Monday, May 22, 2017

To Read Ronald Suddenly




Flying across the country.  I am rather lucky to be on this flight. It looked like the drive down to Logan from my Bedford hotel at 6:00AM was going to be thirty minutes and I’d left a forty-five minute window, before what I reckoned they’d cease to check people in.    The Uber driver arrived.  He was an older gentleman with a big smile, short sleeves and a cap.  The app had already told me his name was Ronald.  We met at the back of his enormous SUV and considering his age, I suggested that my bag was a beast, which it is, and I heaved it up into the back of the car.

Ronald’s GPS was predicting we’d be there in about fifty-five minutes. That certainly wasn’t good.  I asked him if he knew the cut off on check in for domestic flights.  He suggested ninety minutes, which is the sort of sensible thing someone who doesn’t fly all the time would say.  My GPS suggested we’d be arriving at Logan around 7:27 for my 8:00AM flight.  I knew that wouldn’t do. “We’ll be able to get in the carpool lane down around exit 29.  We’ll make time there.”



Ronald drove competently but conservatively.  I had a nagging tension between my respect for this older gentleman, whom I’d only just met, driving along in his vehicle and my anxiety over all the cars speeding ahead of this to the left and to the right.  “You live over in China?  That must be quite something . . .  I had a Chinese girlfriend, you know.  She was great.
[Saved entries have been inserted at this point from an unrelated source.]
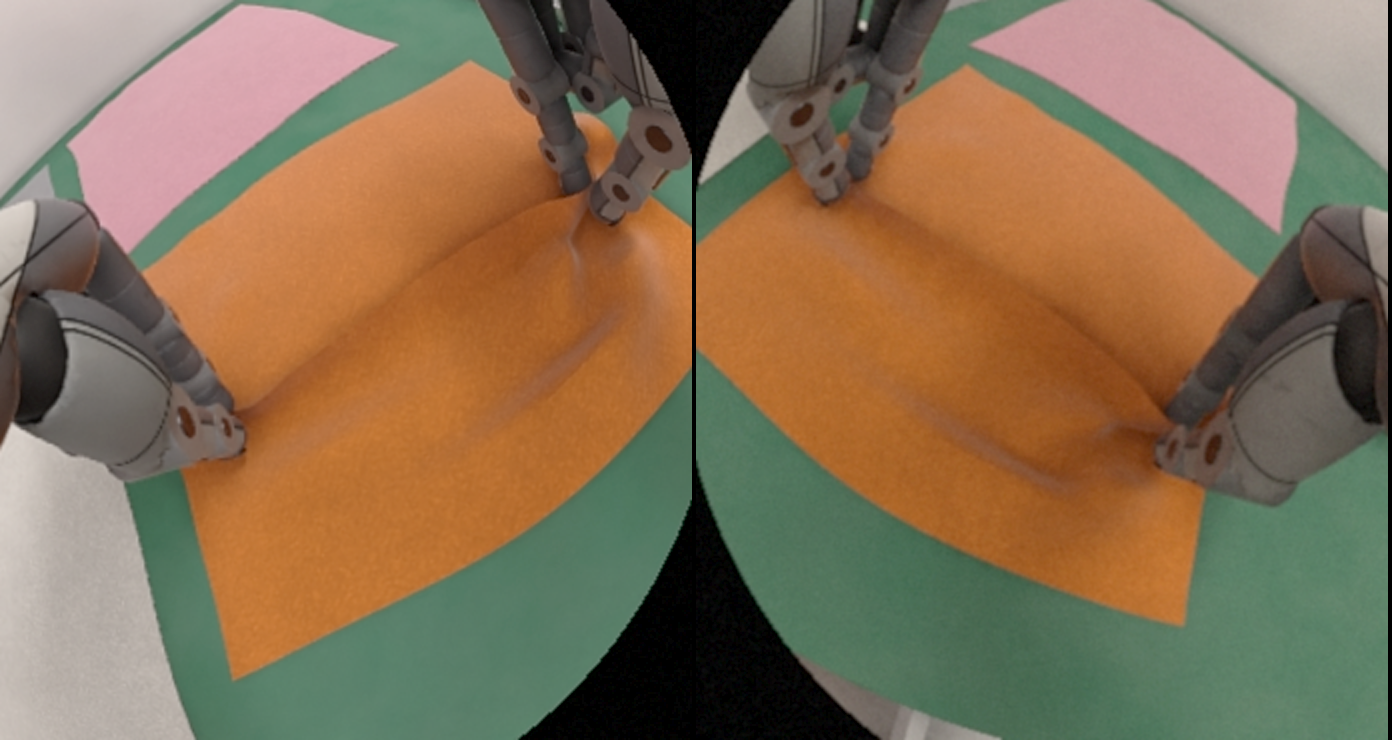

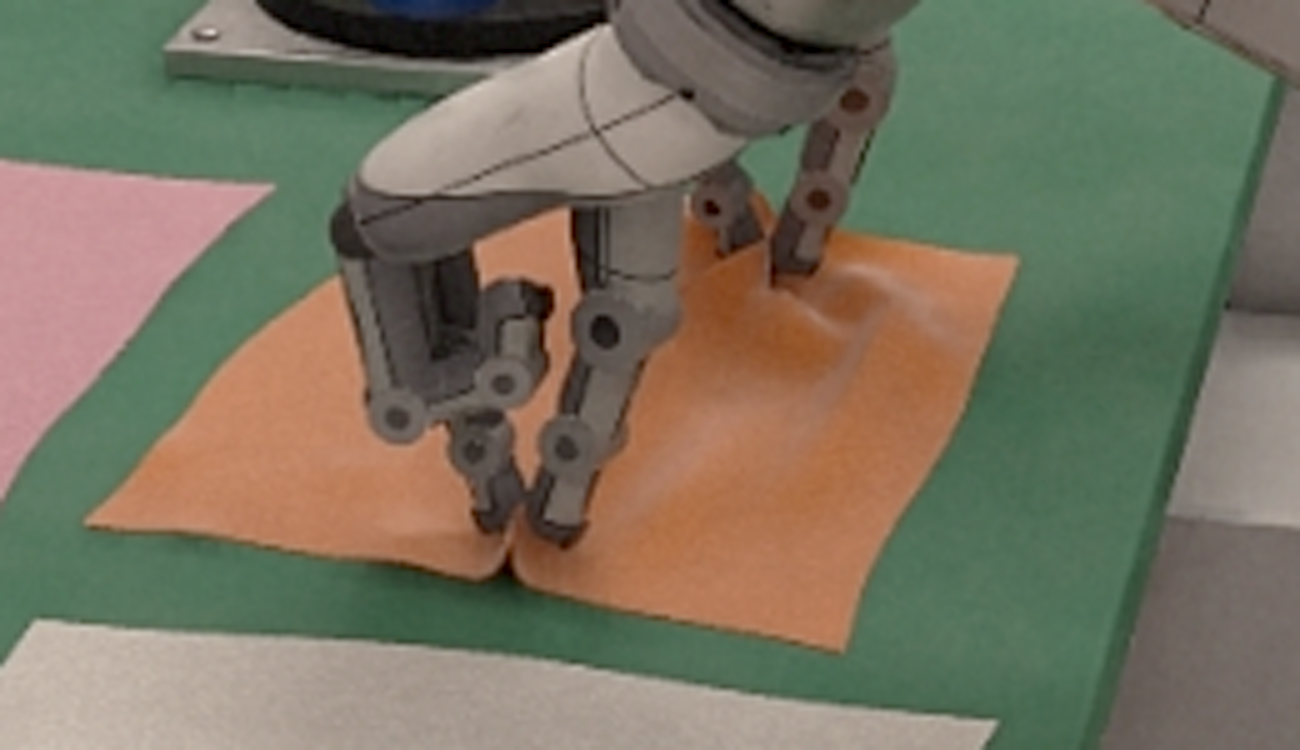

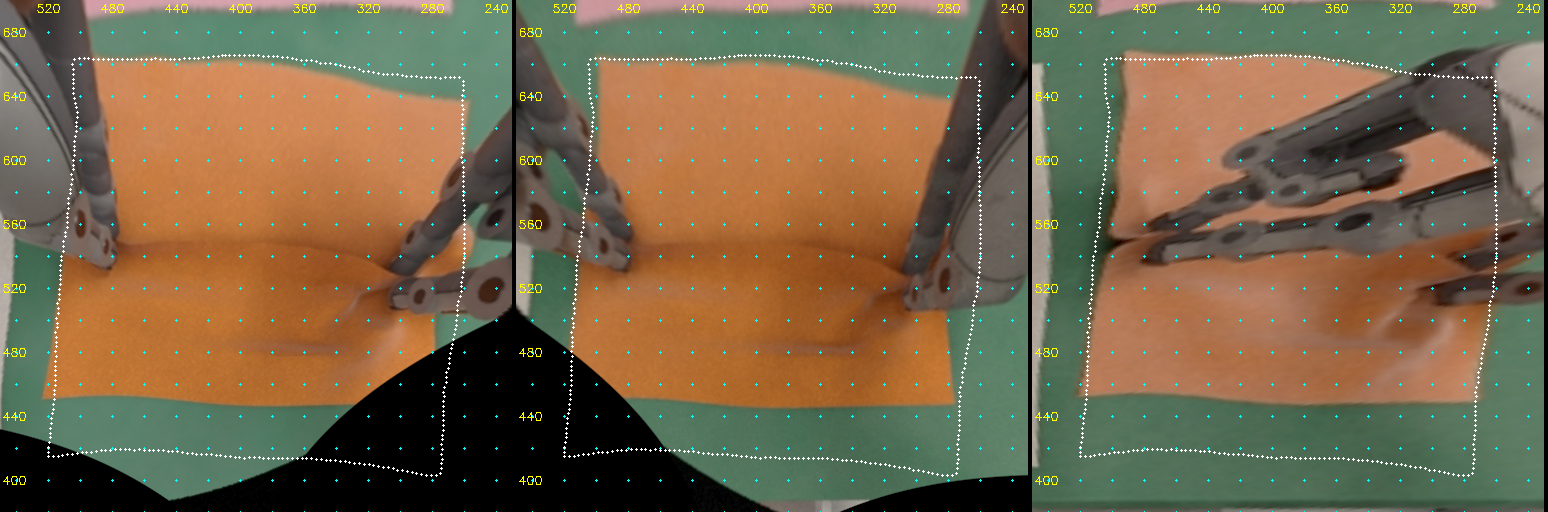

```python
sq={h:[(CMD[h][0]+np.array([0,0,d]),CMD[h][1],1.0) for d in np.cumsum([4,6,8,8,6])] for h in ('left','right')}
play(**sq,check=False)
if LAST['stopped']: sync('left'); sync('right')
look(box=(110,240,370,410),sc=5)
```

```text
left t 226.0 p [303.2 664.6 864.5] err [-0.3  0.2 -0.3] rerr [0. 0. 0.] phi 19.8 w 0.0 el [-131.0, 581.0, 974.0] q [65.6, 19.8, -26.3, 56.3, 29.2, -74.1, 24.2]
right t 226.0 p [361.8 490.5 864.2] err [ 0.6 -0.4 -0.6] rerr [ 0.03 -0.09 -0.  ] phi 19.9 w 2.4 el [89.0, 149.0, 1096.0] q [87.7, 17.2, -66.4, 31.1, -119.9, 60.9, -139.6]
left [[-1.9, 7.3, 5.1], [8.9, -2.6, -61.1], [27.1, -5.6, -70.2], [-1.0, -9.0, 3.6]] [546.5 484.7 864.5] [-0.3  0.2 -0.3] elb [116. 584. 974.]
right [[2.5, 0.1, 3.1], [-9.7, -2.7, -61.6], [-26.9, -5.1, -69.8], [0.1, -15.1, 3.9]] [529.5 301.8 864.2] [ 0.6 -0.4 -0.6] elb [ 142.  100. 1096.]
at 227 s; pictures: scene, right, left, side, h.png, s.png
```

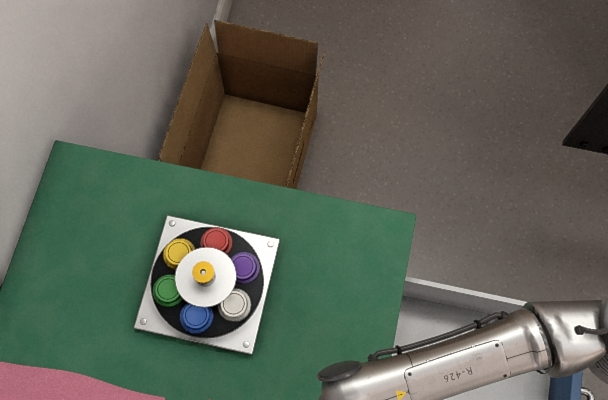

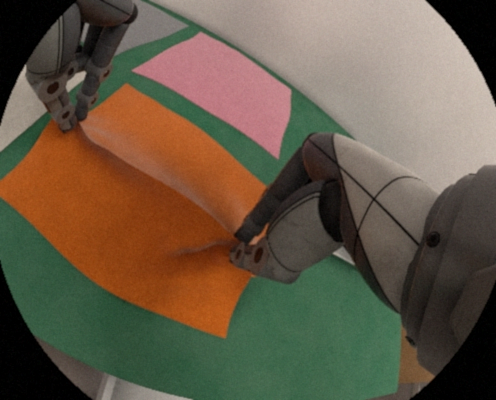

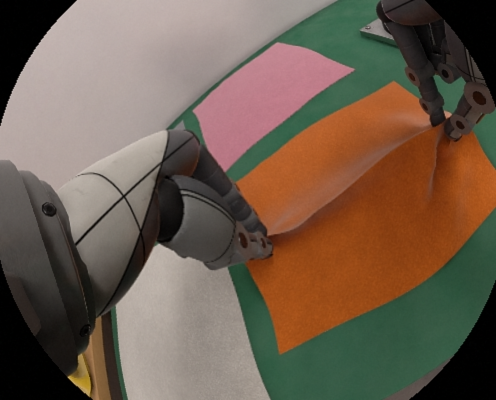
Such a hard worker.  Came from a big family.”  I sensed that he was driving a bit more modestly so that he could concentrate on our conversation.  Finally I caved.  “Do you think we could cut over into that lane?”

I had, of course, assumed I’d be churning through work during my trip to the airport.  I resisted the rude gesture, in a way I wouldn’t have with a chatty Beijing cabby.  The GPS now suggested we’d get there at 7:23. A bit better.  But there were long stretches of red gridlock forecasted up ahead.  “I used to work at Wang Computers.  That was a visionary company in its day.  No one knows them now . . . Hey what do they think of Trump over there.”  I began on a diplomatic explanation of what I perceived to be the general characterization of him as a strong man, a decisive man, and that this was so far, how the state media was portraying him.  I wasn’t sure how to read Ronald suddenly.  He could certainly be a Trump supporter, and he might consider our President to be a jackass.  I couldn’t tell.  In the background was “Fox Radio” discussing the news.  A clue!  Or were the radio news and the television news two totally different entities, the way they back in New York?  Fortunately we moved on safer topics like China’s perception of Russia.

The slow progression from Exit 31 to Exit 30 was excruciating but Ronald was right, by the time we hit Medford the left lane cleared before us and we sped along now like a fish in newly aerated water.  The projected arrival time began to creep downward, as the app, smart though it was, had assumed we weren’t going to be able to make use of this lane.  7:17!  I the cut off really was 7:15, I might just be able to sweet talk my way on.  I was already checked in online.  I just needed to check in my damn bag.  “However, I don’t think my kids have any idea what Bunker Hill was.” I said as we passed the commemorative obelisk on our left.




Finally he could ask me the question I suspect he’d been wanting to ask for a while: “So Is you’re wife Chinese?” “She is.”  “I think the Asian women are so beautiful.” He offered.  I considered a number of ways to field this but involuntarily found myself audibly agreeing with his simple truth.  “I had a Mexican girlfriend for a while.  Now I find I cook Mexican food all the time.”  “Sure. It’s great food”, I suggested as we emerged from the Calahan Tunnel, stuck behind a cabbie going slow enough for Ronald to comment on.  I found myself wondering why it was Ronald had never settled down.  Was it something impermanent in Ronald's nature?  True to the GPS we pulled up to the arrivals at 7:17.  I gave Ronald a genuinely warm farewell and dashed in to find that they would have been able to serve me till as late as a half an hour before departure.  I was fine.  My first impulse was to phone Ronald and let him know that I’d made it.